Suvorava Tatsiana, Lauer Nadine, Kumpf Stephanie, Jacob Ralf, Meyer Wilfried, Kojda Georg
Institut für Pharmakologie und Klinische Pharmakologie, Heinrich-Heine-Universität, 40225 Düsseldorf, Germany.
Circulation. 2005 Oct 18;112(16):2487-95. doi: 10.1161/CIRCULATIONAHA.105.543157. Epub 2005 Oct 10.
Although many studies suggested direct vasomotor effects of hydrogen peroxide (H2O2) in vitro, little is known about the vasomotor effects of H2O2 in vivo.
We have generated mice overexpressing human catalase driven by the Tie-2 promoter to specifically target this transgene to the vascular tissue. Vessels of these mice (cat++) expressed significantly higher levels of catalase mRNA, protein, and activity. The overexpression was selective for vascular tissue, as evidenced by immunohistochemistry in specimens of aorta, heart, lung, and kidney. Quantification of reactive oxygen species by fluorescence signals in cat++ versus catalase-negative (catn) mice showed a strong decrease in aortic endothelium and left ventricular myocardium but not in leukocytes. Awake male cat++ at 3 to 4 months of age had a significantly lower systolic blood pressure (sBP, 102.7+/-2.2 mm Hg, n=10) compared with their transgene-negative littermates (catn, 115.6+/-2.5 mm Hg, P=0.0211) and C57BL/6 mice (118.4+/-3.06 mm Hg, n=6). Treatment with the catalase inhibitor aminotriazole increased sBP of cat++ to 117.3+/-4.3 mm Hg (P=0.0345), while having no effect in catn (118.4+/-2.4 mm Hg, n=4, P>0.05). In contrast, treatment with the NO-synthase inhibitor nitro-L-arginine methyl ester (100 mg.kg BW(-1).d(-1)) increased sBP in cat++ and C57Bl/6 to a similar extent. Likewise, phosphorylation of vasodilator-stimulated phosphoprotein in skeletal muscle, left ventricular myocardium, and lung was identical in cat++ and catn. Endothelium- and NO-dependent aortic vasodilations were unchanged in cat++. Aortic KCl contractions were significantly lower in cat++ and exogenous H2O2 (10 micromol/L)-induced vasoconstriction.

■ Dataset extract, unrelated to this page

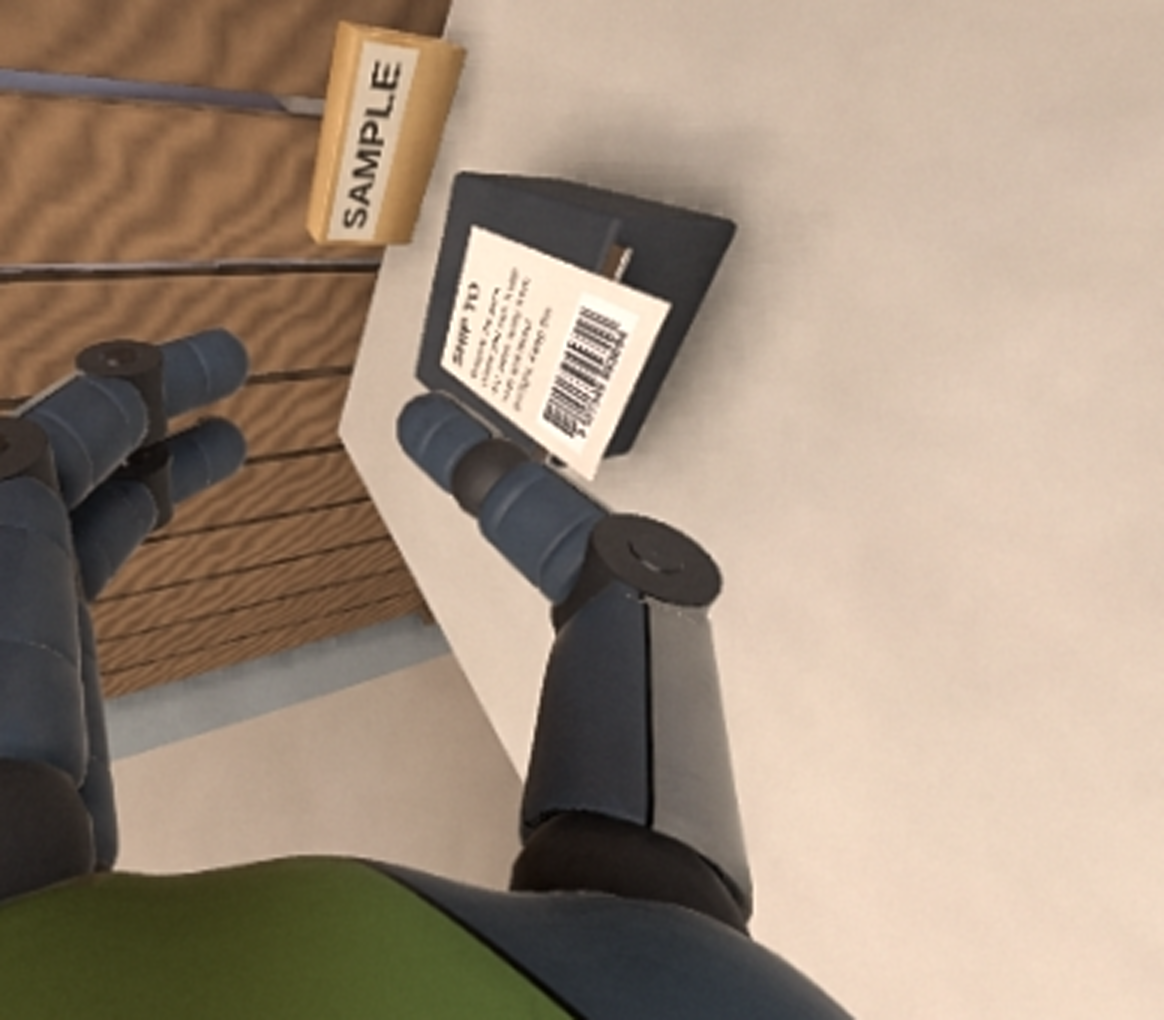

These data suggest that endogenous H2O2 may act as a vasoconstrictor in resistance vessels and contribute to the regulation of blood pressure.

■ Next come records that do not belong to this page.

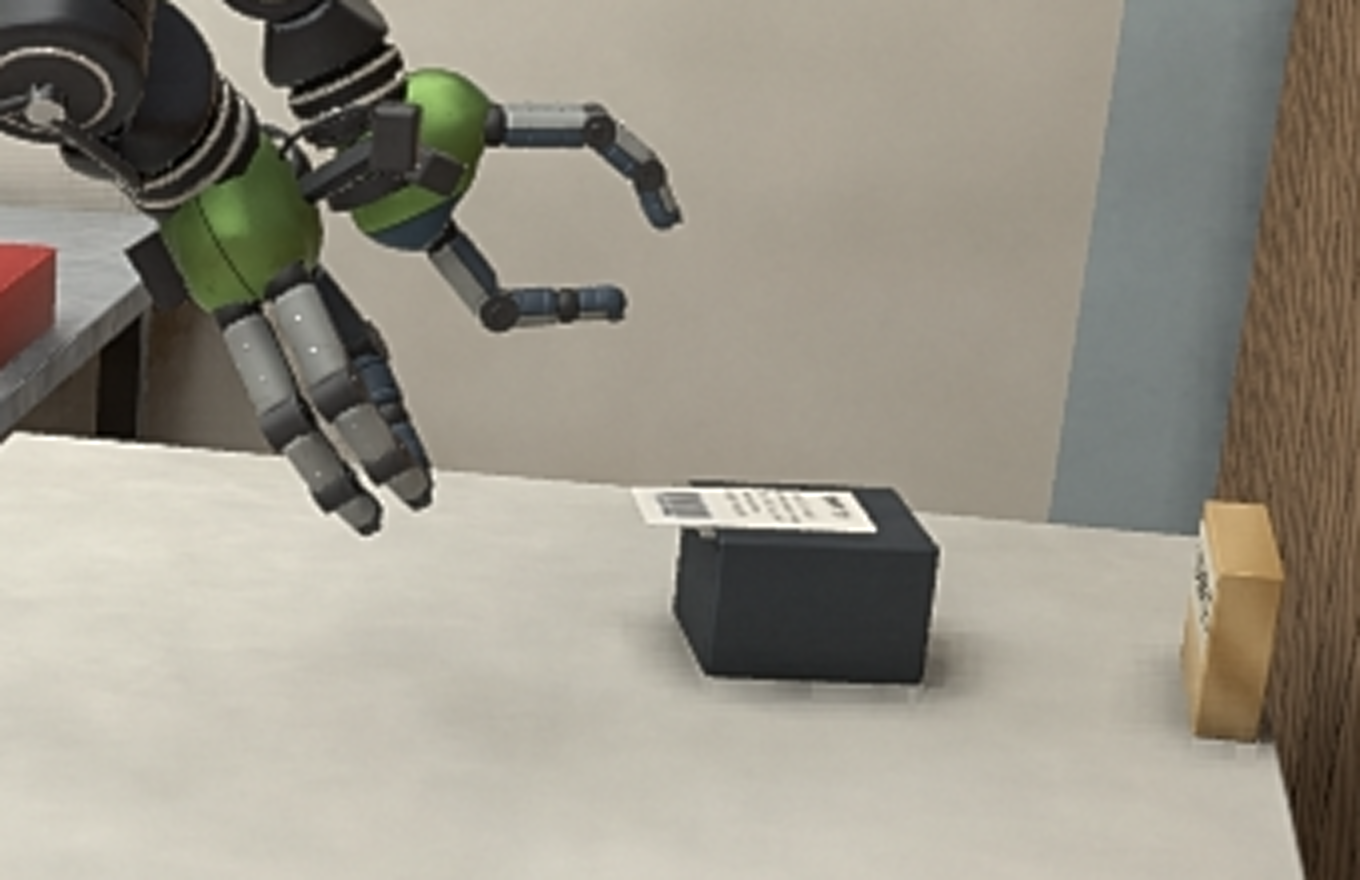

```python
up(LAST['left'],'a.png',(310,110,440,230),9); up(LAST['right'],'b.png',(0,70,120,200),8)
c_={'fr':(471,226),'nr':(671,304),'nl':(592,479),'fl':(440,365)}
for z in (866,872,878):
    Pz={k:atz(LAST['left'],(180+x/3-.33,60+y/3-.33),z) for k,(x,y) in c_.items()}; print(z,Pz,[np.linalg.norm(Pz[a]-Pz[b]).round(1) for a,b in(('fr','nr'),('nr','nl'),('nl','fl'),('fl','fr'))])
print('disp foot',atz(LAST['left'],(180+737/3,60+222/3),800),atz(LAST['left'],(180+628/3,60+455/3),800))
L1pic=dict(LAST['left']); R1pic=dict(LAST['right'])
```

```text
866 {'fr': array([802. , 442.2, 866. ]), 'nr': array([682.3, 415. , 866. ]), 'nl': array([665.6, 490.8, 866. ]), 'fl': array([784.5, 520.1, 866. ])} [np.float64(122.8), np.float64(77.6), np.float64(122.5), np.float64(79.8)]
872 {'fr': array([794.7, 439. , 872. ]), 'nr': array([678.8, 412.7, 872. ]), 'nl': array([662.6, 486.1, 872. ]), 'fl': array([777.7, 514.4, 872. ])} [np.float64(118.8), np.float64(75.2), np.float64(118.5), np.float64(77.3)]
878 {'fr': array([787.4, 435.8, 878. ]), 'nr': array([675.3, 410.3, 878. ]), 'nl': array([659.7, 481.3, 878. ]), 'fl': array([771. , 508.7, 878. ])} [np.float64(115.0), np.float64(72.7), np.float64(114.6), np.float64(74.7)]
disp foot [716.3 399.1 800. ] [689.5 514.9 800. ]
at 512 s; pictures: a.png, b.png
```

尽管许多研究表明过氧化氢(H2O2)在体外具有直接的血管舒缩作用,但关于H2O2在体内的血管舒缩作用却知之甚少。
我们构建了由Tie-2启动子驱动的过表达人过氧化氢酶的小鼠,以使该转基因特异性靶向血管组织。这些小鼠(cat++)的血管中过氧化氢酶mRNA、蛋白质和活性水平显著更高。过表达对血管组织具有选择性,主动脉、心脏、肺和肾脏标本的免疫组织化学结果证明了这一点。通过荧光信号对cat++小鼠与过氧化氢酶阴性(catn)小鼠中的活性氧进行定量分析,结果显示主动脉内皮和左心室心肌中的活性氧显著减少,但白细胞中没有。3至4月龄的清醒雄性cat++小鼠的收缩压(sBP,102.7±2.2 mmHg,n = 10)显著低于其转基因阴性同窝小鼠(catn,115.6±2.5 mmHg,P = 0.0211)和C57BL/6小鼠(118.4±3.06 mmHg,n = 6)。用过氧化氢酶抑制剂氨基三唑处理可使cat++小鼠的sBP升高至117.3±4.3 mmHg(P = 0.0345),而对catn小鼠没有影响(118.4±2.4 mmHg,n = 4,P>0.05)。相反,用一氧化氮合酶抑制剂硝基-L-精氨酸甲酯(100 mg·kg BW-1·d-1)处理可使cat++小鼠和C57Bl/6小鼠的sBP升高至相似程度。同样,cat++小鼠和catn小鼠骨骼肌、左心室心肌和肺中血管舒张刺激磷蛋白的磷酸化情况相同。cat++小鼠中内皮依赖性和一氧化氮依赖性主动脉舒张未发生变化。cat++小鼠的主动脉氯化钾收缩以及外源性H2O2(10 μmol/L)诱导的血管收缩显著降低。
这些数据表明内源性H2O2可能在阻力血管中作为血管收缩剂起作用,并有助于血压调节。